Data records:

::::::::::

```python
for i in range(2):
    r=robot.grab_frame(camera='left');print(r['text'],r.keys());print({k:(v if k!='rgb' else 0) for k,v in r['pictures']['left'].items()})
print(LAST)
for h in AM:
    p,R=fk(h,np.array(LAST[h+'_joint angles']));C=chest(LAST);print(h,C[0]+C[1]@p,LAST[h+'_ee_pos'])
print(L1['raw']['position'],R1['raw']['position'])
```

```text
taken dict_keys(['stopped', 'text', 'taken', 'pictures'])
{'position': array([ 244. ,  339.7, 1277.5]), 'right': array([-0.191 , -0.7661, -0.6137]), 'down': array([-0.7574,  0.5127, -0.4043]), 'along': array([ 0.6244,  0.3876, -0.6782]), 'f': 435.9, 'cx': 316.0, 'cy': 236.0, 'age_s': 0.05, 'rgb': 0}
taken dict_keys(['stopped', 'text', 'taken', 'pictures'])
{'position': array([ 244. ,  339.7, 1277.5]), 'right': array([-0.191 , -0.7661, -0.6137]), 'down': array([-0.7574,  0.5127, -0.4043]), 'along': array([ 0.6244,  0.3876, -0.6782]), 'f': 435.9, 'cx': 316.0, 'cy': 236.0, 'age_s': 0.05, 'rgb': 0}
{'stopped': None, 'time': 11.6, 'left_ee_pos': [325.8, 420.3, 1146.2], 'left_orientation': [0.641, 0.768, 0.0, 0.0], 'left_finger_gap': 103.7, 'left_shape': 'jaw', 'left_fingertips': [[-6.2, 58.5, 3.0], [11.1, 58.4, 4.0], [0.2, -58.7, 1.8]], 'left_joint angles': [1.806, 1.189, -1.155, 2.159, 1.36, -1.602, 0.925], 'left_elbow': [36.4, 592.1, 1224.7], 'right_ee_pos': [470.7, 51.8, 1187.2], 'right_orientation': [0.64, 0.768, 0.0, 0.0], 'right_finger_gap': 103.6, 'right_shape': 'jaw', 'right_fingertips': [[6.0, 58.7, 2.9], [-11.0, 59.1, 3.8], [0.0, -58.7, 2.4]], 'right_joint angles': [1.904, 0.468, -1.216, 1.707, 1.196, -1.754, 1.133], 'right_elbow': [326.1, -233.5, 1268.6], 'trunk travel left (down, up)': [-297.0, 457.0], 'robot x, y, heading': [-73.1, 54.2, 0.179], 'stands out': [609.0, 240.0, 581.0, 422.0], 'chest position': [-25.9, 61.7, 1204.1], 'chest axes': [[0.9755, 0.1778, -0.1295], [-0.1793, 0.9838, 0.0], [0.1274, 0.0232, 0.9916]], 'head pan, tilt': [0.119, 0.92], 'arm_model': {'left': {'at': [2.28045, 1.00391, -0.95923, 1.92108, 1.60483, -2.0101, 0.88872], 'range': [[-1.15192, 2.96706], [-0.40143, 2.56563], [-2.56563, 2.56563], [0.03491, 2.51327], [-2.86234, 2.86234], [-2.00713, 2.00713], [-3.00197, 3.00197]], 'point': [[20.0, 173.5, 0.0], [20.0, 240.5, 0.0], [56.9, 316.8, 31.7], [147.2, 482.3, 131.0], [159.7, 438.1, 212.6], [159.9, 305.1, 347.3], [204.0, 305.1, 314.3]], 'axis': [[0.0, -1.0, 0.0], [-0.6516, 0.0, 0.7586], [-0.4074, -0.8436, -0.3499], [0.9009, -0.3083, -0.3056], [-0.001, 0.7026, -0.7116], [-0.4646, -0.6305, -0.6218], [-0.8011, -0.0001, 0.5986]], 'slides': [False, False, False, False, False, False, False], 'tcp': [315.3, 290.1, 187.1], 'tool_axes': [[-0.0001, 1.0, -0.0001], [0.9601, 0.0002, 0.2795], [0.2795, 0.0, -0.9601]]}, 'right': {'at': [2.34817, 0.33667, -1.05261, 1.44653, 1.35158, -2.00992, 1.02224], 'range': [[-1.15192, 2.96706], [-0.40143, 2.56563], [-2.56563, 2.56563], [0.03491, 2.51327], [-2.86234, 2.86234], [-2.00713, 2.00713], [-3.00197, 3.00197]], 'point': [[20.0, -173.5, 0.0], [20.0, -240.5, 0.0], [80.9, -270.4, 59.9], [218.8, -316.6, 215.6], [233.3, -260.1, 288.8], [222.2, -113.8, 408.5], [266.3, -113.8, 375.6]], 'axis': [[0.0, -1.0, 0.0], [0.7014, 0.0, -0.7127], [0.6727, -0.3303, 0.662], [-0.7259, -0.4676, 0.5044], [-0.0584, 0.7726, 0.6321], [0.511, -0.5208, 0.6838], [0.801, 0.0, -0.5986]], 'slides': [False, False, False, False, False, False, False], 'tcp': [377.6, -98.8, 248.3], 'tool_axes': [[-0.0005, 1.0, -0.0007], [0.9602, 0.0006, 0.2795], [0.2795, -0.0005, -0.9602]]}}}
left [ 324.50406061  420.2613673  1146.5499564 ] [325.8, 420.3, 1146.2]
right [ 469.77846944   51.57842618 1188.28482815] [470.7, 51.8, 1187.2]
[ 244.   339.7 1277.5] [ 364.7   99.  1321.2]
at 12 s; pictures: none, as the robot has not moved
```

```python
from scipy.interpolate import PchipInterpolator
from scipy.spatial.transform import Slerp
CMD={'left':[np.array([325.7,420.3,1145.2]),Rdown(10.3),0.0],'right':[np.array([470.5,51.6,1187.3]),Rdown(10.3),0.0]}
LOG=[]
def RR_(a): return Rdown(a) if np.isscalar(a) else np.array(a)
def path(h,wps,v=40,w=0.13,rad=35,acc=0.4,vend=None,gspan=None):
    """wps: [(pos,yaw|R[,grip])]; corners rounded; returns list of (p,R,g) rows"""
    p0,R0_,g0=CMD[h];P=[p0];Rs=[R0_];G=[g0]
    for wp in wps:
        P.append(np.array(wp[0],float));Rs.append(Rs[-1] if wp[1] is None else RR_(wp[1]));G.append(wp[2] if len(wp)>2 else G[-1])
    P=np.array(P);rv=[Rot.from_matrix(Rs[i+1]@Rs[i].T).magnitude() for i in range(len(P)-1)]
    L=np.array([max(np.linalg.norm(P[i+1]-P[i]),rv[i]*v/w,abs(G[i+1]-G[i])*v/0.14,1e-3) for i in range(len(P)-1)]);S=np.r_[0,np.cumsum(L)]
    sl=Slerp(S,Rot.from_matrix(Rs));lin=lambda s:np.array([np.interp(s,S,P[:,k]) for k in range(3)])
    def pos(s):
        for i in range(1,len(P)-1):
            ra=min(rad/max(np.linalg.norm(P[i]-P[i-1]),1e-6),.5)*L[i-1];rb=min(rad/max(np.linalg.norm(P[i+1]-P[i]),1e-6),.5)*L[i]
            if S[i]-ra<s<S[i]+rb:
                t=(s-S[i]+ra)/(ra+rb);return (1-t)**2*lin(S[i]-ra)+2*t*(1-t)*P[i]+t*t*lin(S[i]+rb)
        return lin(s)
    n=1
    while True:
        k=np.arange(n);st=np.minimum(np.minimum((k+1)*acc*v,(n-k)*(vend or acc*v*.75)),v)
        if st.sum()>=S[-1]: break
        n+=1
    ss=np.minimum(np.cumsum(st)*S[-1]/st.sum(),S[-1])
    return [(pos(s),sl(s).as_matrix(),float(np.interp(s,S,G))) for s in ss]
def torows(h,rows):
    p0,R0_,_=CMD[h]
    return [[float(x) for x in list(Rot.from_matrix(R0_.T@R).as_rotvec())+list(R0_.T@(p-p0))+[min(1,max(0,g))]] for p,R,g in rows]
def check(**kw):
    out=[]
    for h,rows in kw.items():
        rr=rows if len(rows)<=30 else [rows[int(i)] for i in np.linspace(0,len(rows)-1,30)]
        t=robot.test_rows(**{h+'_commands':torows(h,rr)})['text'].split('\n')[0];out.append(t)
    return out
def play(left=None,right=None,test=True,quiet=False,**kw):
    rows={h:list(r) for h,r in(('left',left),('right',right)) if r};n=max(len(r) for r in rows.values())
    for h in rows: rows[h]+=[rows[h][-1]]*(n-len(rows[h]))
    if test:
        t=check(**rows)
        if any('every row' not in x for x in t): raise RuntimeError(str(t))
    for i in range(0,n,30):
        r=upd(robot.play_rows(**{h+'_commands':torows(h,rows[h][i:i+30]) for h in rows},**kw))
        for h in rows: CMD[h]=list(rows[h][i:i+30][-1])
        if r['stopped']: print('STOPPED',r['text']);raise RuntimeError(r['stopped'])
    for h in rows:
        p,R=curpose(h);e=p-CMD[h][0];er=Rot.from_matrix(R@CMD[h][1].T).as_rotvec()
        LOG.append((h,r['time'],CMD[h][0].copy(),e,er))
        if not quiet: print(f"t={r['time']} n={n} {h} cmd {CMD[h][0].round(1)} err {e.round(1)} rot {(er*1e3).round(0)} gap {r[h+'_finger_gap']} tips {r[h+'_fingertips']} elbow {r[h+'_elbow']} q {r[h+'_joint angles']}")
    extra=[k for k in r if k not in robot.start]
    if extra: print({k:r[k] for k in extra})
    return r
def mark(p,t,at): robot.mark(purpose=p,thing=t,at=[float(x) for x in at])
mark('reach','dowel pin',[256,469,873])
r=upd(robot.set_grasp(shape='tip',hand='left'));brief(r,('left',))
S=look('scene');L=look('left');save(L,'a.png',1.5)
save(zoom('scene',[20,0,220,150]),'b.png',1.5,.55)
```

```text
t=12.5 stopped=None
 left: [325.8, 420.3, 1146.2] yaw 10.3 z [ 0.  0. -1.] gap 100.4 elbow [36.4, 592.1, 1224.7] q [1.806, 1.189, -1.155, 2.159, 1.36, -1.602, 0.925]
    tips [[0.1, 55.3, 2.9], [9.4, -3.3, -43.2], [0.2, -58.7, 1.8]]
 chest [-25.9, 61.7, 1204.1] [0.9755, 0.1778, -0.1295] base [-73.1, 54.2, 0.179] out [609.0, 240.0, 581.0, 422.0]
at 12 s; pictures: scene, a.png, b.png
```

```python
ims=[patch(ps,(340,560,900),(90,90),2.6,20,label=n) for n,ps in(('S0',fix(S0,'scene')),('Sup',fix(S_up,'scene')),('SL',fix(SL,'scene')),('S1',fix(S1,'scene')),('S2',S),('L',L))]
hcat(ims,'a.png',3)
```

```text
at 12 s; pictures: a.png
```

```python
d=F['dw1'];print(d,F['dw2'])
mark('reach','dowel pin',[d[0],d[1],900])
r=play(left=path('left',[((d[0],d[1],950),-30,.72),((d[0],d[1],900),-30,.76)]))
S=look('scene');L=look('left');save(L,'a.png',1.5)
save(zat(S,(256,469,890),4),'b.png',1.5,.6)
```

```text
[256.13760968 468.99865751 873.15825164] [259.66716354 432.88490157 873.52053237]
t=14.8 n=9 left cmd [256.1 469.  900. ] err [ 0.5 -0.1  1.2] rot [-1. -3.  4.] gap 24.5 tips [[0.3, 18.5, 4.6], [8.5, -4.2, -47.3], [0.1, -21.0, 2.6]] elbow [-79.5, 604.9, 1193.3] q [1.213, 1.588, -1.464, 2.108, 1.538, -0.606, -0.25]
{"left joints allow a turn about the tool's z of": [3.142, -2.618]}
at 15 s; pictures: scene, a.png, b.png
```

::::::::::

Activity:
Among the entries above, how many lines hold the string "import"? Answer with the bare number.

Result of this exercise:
2